Surveys

US Equities Lose Favour With Hedge Fund Managers – TrimTabs/BarclayHedge Survey

Devina Shah London 8 March 2011

US Equities Lose Favour With Hedge Fund Managers – TrimTabs/BarclayHedge Survey

Hedge fund managers have turned bearish on US equities according to the TrimTabs/BarclayHedge Survey of Hedge Fund Managers for February, which found that about 40 per cent of those hedge fund managers surveyed were bearish on the S&P 500, up from 26 per cent in January.
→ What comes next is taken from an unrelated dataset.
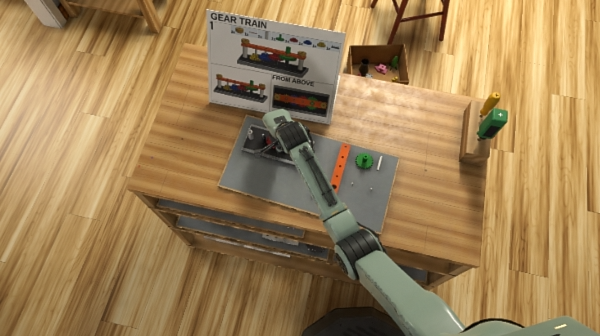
The survey polled 89 hedge fund managers.

And just 26 per cent are bullish, down from 37 per cent in January.

“Bullish sentiment less bearish sentiment is negative for the first time since November,” said Sol Waksman, founder and president of BarclayHedge.
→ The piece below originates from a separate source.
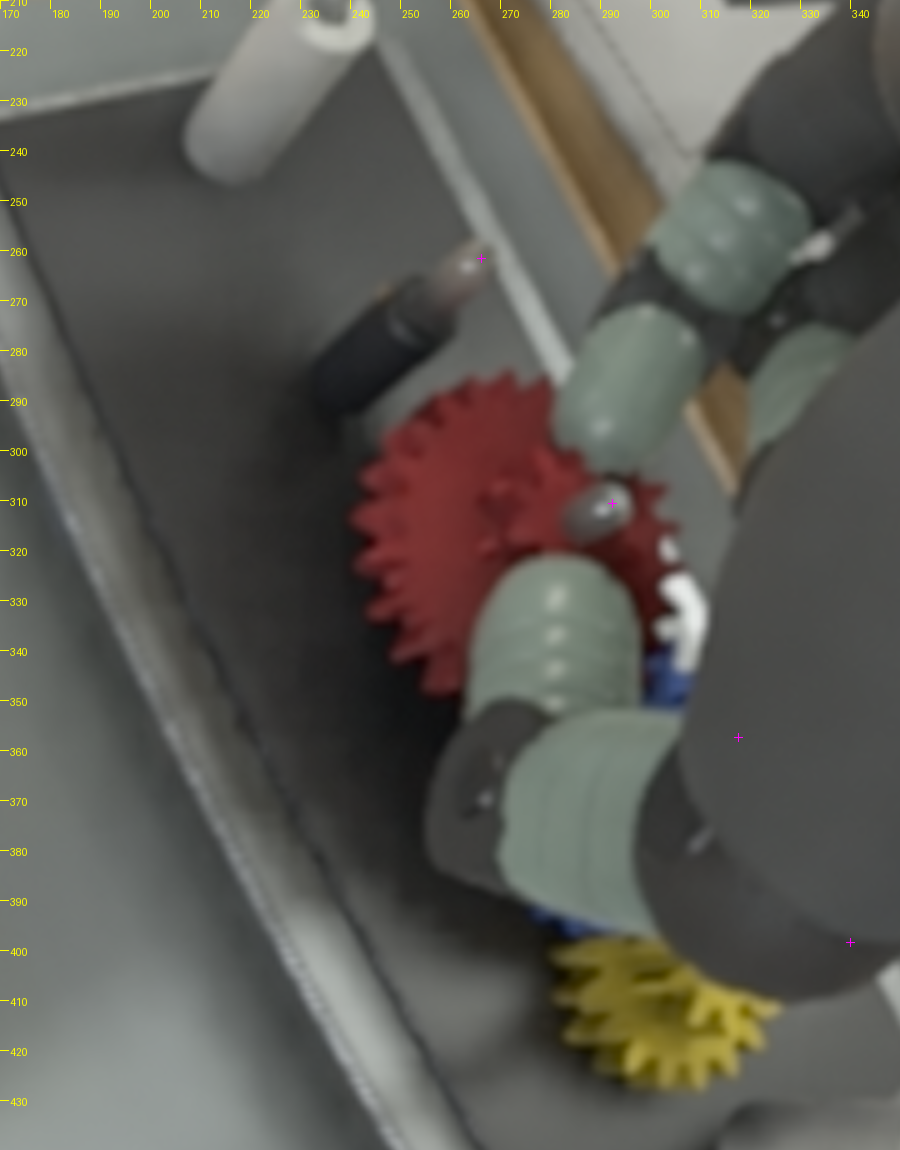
Meanwhile about 37 per cent of hedge fund managers are bearish on the 10-year treasury note and 15 per cent are bullish. Bullish and bearish sentiment on the US dollar index are balanced at 31 per cent and while 18 per cent of managers aim to increase leverage in the near term, 15 per cent plan to lever down.

Managers are concerned about oil prices, as shown by the 24 per cent of those surveyed who believe oil is more likely to hit $150 per barrel than the S&P 500 is likely to ascend to 1,600.
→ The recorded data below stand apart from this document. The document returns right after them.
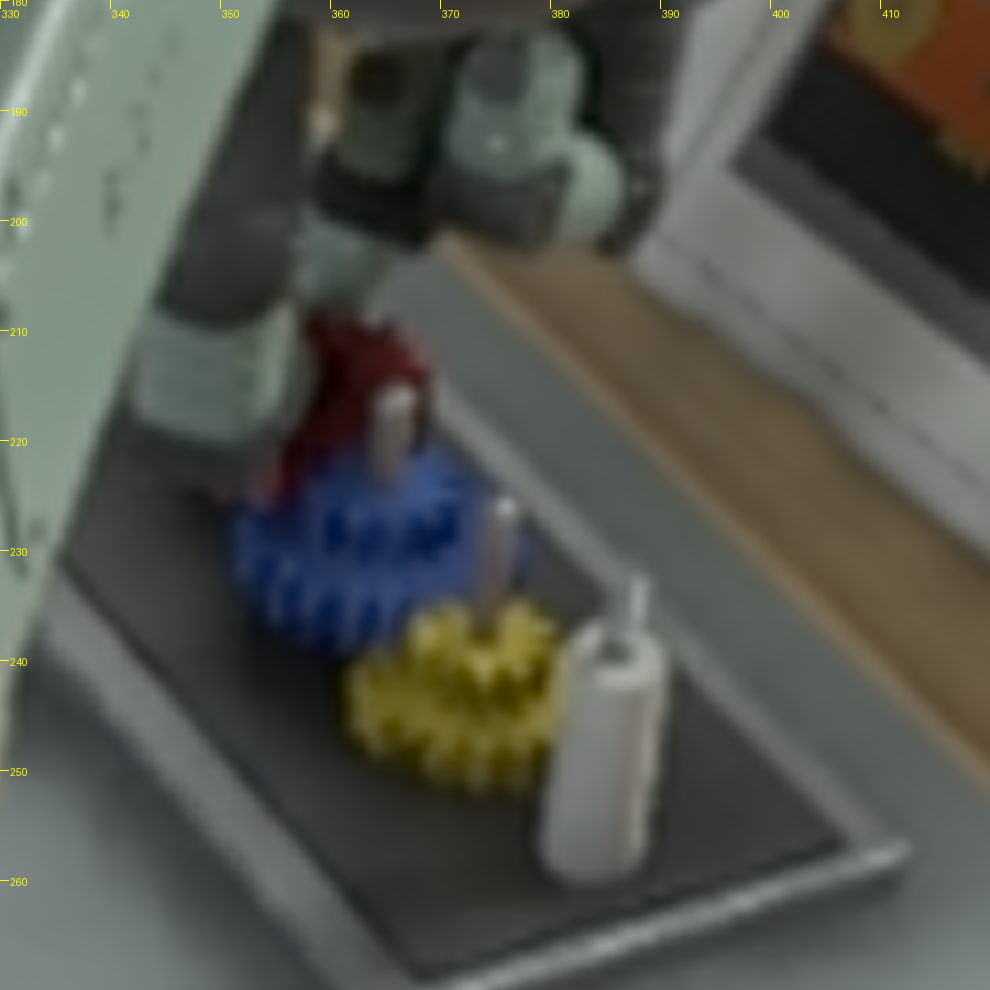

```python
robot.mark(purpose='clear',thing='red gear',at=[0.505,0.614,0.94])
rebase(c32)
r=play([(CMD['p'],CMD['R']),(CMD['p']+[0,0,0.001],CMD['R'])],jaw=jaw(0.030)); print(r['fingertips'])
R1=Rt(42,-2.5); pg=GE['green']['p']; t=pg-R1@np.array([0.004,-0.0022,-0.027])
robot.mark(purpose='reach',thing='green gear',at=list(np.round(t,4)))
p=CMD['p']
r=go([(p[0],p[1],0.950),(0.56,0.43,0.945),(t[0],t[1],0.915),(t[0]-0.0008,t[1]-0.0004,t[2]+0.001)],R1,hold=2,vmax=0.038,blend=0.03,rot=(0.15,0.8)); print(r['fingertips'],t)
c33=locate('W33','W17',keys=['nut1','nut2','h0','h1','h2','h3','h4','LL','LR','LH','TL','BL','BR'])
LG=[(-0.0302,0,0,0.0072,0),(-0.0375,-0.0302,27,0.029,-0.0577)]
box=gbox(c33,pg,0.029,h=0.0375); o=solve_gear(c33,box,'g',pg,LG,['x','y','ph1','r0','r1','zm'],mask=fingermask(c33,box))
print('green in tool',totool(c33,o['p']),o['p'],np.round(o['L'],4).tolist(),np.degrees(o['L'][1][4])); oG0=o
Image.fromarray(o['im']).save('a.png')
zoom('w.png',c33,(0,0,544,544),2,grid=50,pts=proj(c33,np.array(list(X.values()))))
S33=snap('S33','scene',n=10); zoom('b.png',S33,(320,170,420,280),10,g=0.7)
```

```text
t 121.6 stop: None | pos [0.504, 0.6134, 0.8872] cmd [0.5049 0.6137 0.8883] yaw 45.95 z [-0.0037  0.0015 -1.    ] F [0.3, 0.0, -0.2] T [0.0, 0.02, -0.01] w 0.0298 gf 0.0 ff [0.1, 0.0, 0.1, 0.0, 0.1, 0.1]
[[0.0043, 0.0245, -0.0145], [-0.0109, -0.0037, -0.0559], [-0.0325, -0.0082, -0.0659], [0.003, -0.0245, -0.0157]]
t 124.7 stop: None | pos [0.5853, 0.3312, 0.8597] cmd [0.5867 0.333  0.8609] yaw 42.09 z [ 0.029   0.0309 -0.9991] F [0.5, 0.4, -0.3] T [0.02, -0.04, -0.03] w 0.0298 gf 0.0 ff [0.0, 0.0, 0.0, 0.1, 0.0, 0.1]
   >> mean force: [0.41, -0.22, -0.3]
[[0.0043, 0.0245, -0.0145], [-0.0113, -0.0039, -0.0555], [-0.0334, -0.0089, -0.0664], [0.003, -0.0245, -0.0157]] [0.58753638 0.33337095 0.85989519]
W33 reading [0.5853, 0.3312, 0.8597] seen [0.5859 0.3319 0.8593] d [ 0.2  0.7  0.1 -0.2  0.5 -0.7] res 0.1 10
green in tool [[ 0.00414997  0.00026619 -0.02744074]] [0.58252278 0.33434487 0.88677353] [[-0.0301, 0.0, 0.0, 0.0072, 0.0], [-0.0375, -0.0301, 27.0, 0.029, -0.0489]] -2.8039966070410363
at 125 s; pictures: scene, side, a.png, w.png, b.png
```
“We’ll take the other side of that action. We did see a similar surge to $150 from $100 in 2008, and tension in the Middle East is obviously higher now.  But oil spiking to $150 from here represents a move of nearly seven standard deviations, while the S&P 500 climbing to 1,600 represents a move of less than three standard deviations,” said Vincent Deluard, executive vice president at TrimTabs.